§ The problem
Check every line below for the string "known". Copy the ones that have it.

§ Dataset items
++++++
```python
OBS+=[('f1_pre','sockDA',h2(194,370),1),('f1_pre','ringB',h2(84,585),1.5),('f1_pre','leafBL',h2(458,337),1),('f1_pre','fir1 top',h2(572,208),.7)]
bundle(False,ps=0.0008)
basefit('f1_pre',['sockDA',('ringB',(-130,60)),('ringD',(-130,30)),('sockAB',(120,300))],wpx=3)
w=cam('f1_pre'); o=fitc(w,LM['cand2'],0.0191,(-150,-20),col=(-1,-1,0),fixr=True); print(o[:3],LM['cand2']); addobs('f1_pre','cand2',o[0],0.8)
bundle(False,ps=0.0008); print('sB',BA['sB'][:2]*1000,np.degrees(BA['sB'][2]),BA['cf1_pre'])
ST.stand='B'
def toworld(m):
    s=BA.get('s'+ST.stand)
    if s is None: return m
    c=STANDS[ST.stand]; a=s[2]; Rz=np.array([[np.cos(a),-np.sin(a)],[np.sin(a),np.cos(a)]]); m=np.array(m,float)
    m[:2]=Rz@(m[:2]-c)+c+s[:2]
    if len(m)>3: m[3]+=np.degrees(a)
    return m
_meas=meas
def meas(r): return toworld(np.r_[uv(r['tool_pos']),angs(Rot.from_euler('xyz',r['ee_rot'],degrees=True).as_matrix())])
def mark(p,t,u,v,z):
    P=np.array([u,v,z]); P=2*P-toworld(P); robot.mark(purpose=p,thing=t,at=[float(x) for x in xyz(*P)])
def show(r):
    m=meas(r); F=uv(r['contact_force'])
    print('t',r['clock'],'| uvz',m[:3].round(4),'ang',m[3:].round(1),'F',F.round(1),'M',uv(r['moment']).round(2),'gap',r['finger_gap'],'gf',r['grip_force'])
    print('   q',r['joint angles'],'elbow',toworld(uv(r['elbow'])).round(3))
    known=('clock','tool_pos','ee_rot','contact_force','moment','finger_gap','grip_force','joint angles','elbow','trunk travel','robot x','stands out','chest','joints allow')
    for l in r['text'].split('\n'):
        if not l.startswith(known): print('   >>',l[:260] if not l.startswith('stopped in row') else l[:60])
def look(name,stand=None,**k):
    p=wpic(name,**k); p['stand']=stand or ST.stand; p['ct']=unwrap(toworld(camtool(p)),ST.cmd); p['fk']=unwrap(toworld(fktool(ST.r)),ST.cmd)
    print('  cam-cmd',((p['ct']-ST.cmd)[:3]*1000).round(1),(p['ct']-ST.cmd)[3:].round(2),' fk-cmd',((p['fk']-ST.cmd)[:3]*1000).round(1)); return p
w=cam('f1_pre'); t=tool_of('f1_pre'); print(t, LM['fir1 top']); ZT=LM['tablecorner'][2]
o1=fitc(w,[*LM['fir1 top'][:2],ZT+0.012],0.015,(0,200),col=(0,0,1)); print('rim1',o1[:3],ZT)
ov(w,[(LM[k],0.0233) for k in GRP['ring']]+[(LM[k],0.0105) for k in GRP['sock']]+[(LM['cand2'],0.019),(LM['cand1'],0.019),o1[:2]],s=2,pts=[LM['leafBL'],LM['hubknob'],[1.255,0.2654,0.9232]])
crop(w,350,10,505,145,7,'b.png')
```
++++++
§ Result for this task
    known=('clock','tool_pos','ee_rot','contact_force','moment','finger_gap','grip_force','joint angles','elbow','trunk travel','robot x','stands out','chest','joints allow')
        if not l.startswith(known): print('   >>',l[:260] if not l.startswith('stopped in row') else l[:60])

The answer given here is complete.